Não é o menor mérito de Iñárritu como de Arriaga terem evitado uma leitura preconceituosa, que oporia os brancos civilizados x árabes primitivos. Uma sinopse superficial da história pode dar esse tipo de leitura. Mas o filme indica outra coisa, uma sensação de estranhamento, que relembra, em alguns momentos, a literatura de Paul Bowles (de O Céu Que nos Protege), ele também um ocidental que procura o exótico, o Outro, em busca de alguma coisa que não encontra em sua própria civilização. Há algo dessa carência em Susan e Richard, que encontram esse desamparo diante do que não se conhece mas ao mesmo tempo uma insuspeita solidariedade. Há toques de muita delicadeza na maneira como Richard e sua aflição são acolhidos em uma paupérrima aldeia no meio do deserto.

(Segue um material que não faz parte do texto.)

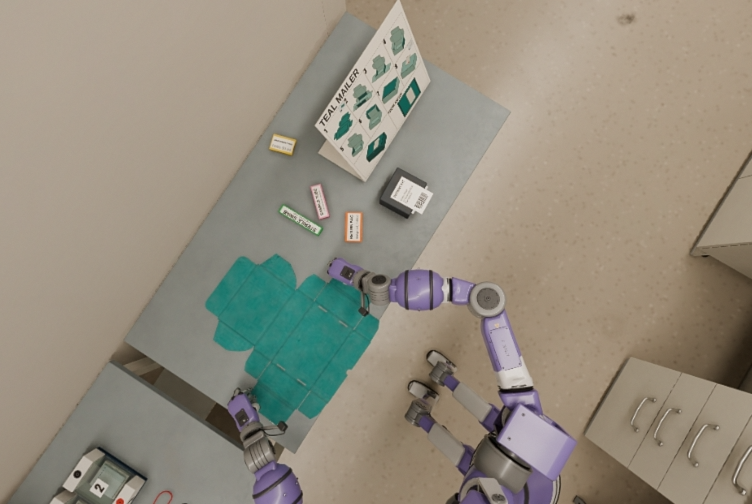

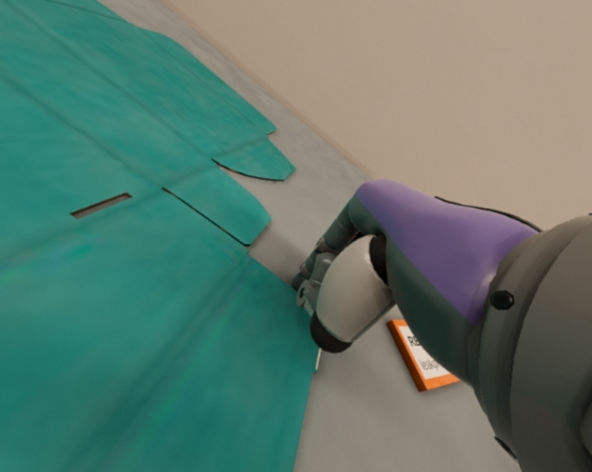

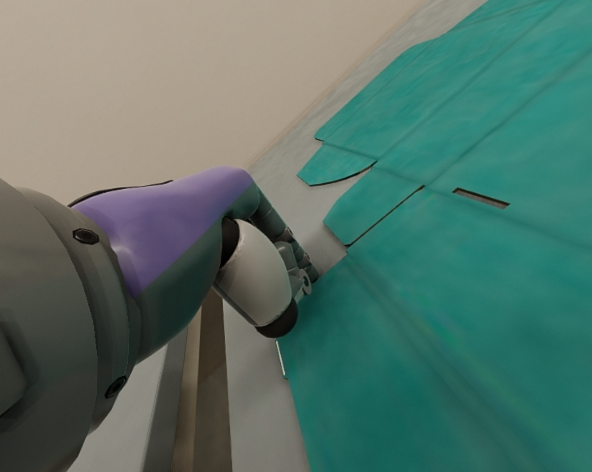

Também não é nada má a história que se passa entre Tijuana e Los Angeles, ainda mais porque põe em xeque a questão da fronteira entre México e Estados Unidos, uma das linhas quentes do planeta. Também aqui há uma recusa em fazer dos personagens meras figuras ou estereótipos. Amelia, as crianças, Santiago, são personagens patéticos do mundo dito global, onde mercadorias e divisas circulam com toda a liberdade, mas pessoas vêem-se limitadas por passaportes, vistos e até muros, como é o caso da fronteira entre aqueles dois países. O sentimento mexicano a respeito está bem expresso no filme, é uma assinatura, por assim dizer.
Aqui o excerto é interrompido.